Het was een uitdagende uitnodiging om als rooms-katholiek theoloog en pastor te reageren op ‘het tekort van de Reformatie?’. Dat vraagteken stond er niet voor niets. Het ging om een serie colleges aan de Theologische Universiteit Kampen waarin die vraag open en nieuwsgierig centraal stond. In mijn bijdrage zouden dan de sacramenten en het belang ervan centraal moeten staan. Als ik de tekst van mijn korte (video) college nu teruglees, waarin ik aandacht besteed aan de centrale categorieën van de sacramenten theologie zoals gelaagdheid en transparantie en de klassieke definitie – ‘zichtbaar teken van onzichtbare genade’- ‘uitpak’, vallen mij drie punten op die te maken hebben met wat ik ‘oecumenische communicatie’ zou willen noemen.

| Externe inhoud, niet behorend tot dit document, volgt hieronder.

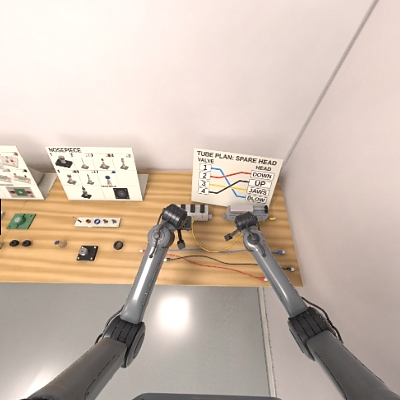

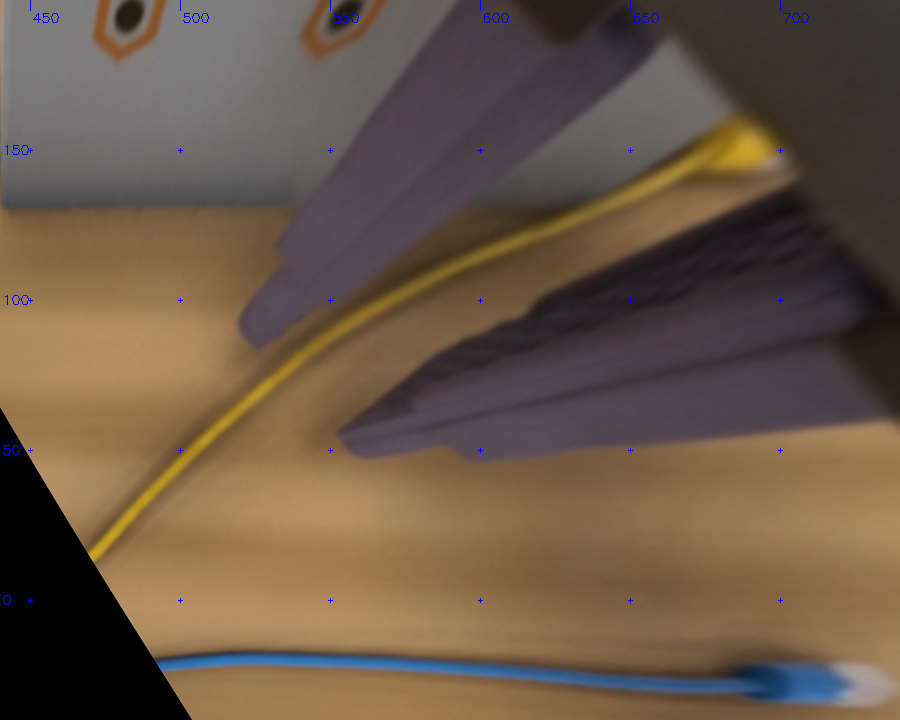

Punten die ik - bewust of onbewust - gehanteerd heb in een betoog dat niet alleen informeren wil, maar ook overtuigen.

Door te beginnen met een tekst uit de Schrift en niet de minste, namelijk het antwoord van Jezus op de vraag welk gebod het belangrijkste is, heb ik mijn toehoorders en gesprekspartners gehonoreerd. Maar meer nog, heb ik een gemeenschappelijke basis aangegeven. De Schrift is de ziel van de theologie zoals het Tweede Vaticaans Concilie dat formuleert. Een gemeenschappelijke basis is een sine qua non voor echte communicatie, ook in de oecumene.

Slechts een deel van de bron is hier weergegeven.